Everyone is able to do this.
It might be that some people have weird things.
You know, I mean, there's weird people who are unable to recognize faces, right?
I mean, there's oddball things happen with the brain and some small percentage of people have things.
And there might be someone who has no difference between their inner self and their outer self.
Maybe.
But for the vast majority of us, there is definitely, at very least, the potential for some difference between these two versions of ourselves.
And I humbly submit that there's always at least some air between these two things, some light that makes it through.
They're never exactly the same in anyone that I've met.
Now that we have this concept sort of fleshed out, I have some interesting questions that I just kind of ask myself.
And usually when I think about these things, I have to just answer them to myself.
And it's a boring conversation.
So I'm glad to have you here.
Fair enough.
So do you think, Jeff, that we might have, as to the outer self, the second self, we might have separate versions of this when we're in different social spaces.
Like we might be at work and we might give the people we know at work a different, slightly different version of ourselves than we might give the people at home.
Oh, 100%.
Absolutely.
But like it goes beyond even that.
Like you're going to present a different outer self to the people that you work with than you're going to share with the people that you play baseball with on after work and on weekends, and even a different version to your kid's teacher when you sit down with them for a PTA meeting, and yet another different version for your kids and their peer group.
We have, I think most of us anyways, have a whole bunch of different masks that we put on in a day.

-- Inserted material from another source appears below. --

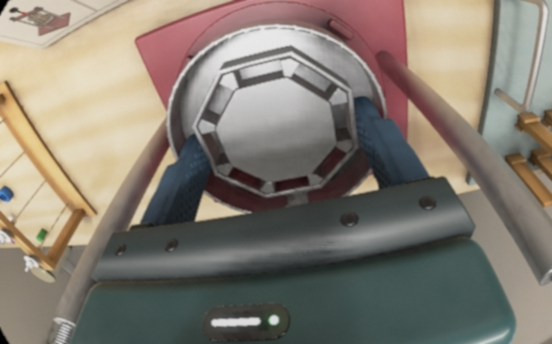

Yeah, I mean, we've often heard the expression: someone might say, oh, I knew Mark, but I didn't know him that way because this fictional person I just made up named Mark reacted and acted differently around the person who was relating that thing about him than Mark did around other people.
And so other people knew him differently than that person.
And that's, you know, it seems really elementary.
And I think social media is probably something that's kind of popped a bit of a bubble on that because it becomes a lot harder to hide either your true self or nature and or other versions of your outer self if you pollute social media with extroversion through any of those faces, right?
Like it's a common employer's recruiting tactic now to check the social media pages of people applying for work.
Right.
Common tactic of landlords to check social media.
And I don't mean to derail this off into an explanation of social media, but I think it's a good point.
There's a common tactic of landlords to check prospective tenants, social media to see if there's like a shit ton of partying posts because that might make them a bad tenant.
Yeah.
So I think as a people, maybe it would be an interesting theory to explore that we have gotten maybe more transparent because we have to, because we are just a less private society than we used to be.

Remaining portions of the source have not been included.